Le dilemme des prisonniers de Mahmoud Abbas
Le président de l’Autorité palestinienne est seul devant un soutien bipartisan de l’enlèvement des Israéliens
Elhanan Miller est notre journaliste spécialiste des affaires arabes
Au mois de mai dernier, s’exprimant au Forum économique mondial de Jordanie, Mahmoud Abbas avait exprimé son « dilemme [personnel] des prisonniers ». La situation difficile des prisonniers de sécurité dans les prisons israéliennes (environ 5 000 personnes) est la préoccupation primordiale de la société palestinienne, avait expliqué Abbas, et Israël doit faire quelque chose à ce sujet.
En ce qui concerne le Palestinien moyen, il y a deux moyens de faire libérer des prisonniers : soit par des concessions israéliennes dans le cadre de processus de négociations, ou en enlevant des Israéliens et en les échangeant contre un grand nombre de Palestiniens.
« Voulez-vous que nous enlevions d’autres Shalit ? », avait plaidé le président de l’Autorité palestinienne devant des Israéliens. Il faisait référence à la capture du soldat Gilad Shalit par le Hamas en juin 2006, qui avait été libéré 5 ans plus tard en échange de 1 027 prisonniers palestiniens. « Cela ne fait pas partie de notre culture. Nous ne faisons pas cela ».
La posture de principe d’Abbas, critiquée presque immédiatement par le Hamas comme étant antipatriotique, est contestée à nouveau cette semaine. A en juger par le quasi silence de son parti, le Fatah, sur l’abduction des trois adolescents et en ajoutant à cela la jubilation des médias et des réseaux sociaux palestiniens, Abbas donne à nouveau l’impression d’être bien seul.

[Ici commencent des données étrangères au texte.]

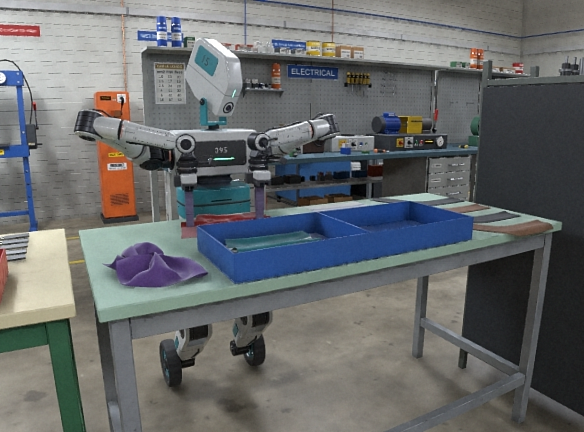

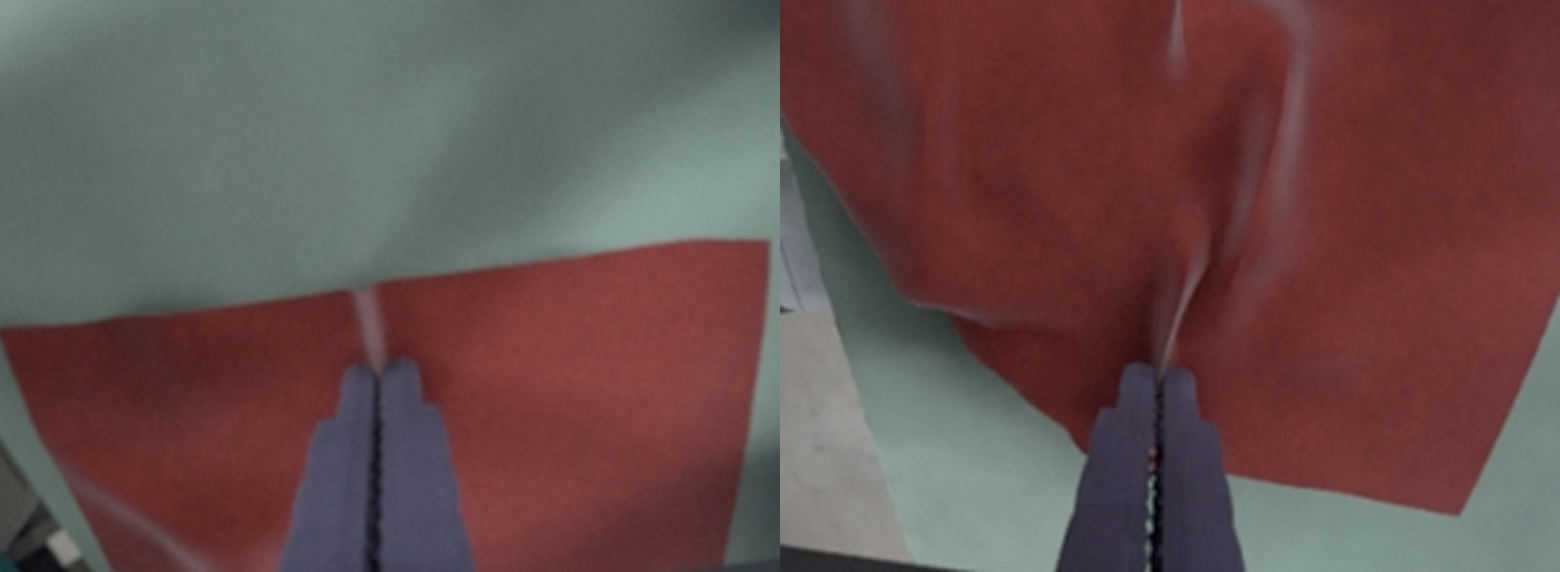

Une caricature postée dimanche sur la page Facebook officielle du Fatah montrait un nouveau signe palestinien de la victoire : trois doigts étaient tendus au lieu de deux, selon le site d’information Palestinian Media Watch. Dans une autre caricature publiée par le quotidien de l’Autorité palestinienne Al-Hayat Al-Jadidah, le logo de la Coupe du Monde de la FIFA montrant trois mains attrapant un ballon de football virtuel a été détourné pour représenter trois petites caricatures de Juifs tenus dans une solide emprise. Un nouveau hashtag, intitulé « Trois Shalit », a été lancé sur la page Facebook. Lundi, des adolescents de camps de jeunesse du Hamas ont été photographiés en montrant les trois doigts de la victoire alors qu’ils défilaient dans Rafah.
Le sentiment de réussite qui a suivi l’enlèvement n’est pas limité aux réseaux sociaux, mais est également apparu dans la presse officielle de l’Autorité palestinienne. Dans un article intitulé « Une opération sous le radar israélien », l’éditorialiste Hassan Al-Batal a écrit qu’avant même que n’importe quel groupe ait pris la responsabilité de l’enlèvement, il s’agissait déjà d’une victoire politique.
« La signification la plus importante de cette opération est qu’elle a forcé le gouvernement israélien, depuis la mise en place du gouvernement d’unité palestinien et spécialement depuis jeudi, le jour de l’enlèvement, à traiter la Cisjordanie et Gaza comme une seule entité politique et de sécurité. Cela pour la première fois depuis la prise de pouvoir du Hamas dans Gaza en 2007 », note Batal.
La déclaration de condamnation d’Abbas publiée lundi était sensiblement moins moraliste que son discours au Forum économique mondial de l’année dernière. « La présidence palestinienne condamne la suite d’événements de la semaine dernière », pouvait-on lire dans le message, « en commençant par l’enlèvement de trois jeunes Israéliens jusqu’à la série de violations successives d’Israël ».
Pris entre son propre sens de moralité et le soutien palestinien biartisan pour l’enlèvement, Abbas peut difficilement déclarer maintenant que « cela ne fait pas partie de notre culture… nous ne pouvons pas faire cela ». En fin de compte, c’est bien le Hamas qui a ramené 1 027 Palestiniens à la maison tandis qu’Abbas n’a été capable de conclure la libération des 104 prisonniers pour lesquels Israël avait donné son accord après neuf mois de négociations inutiles.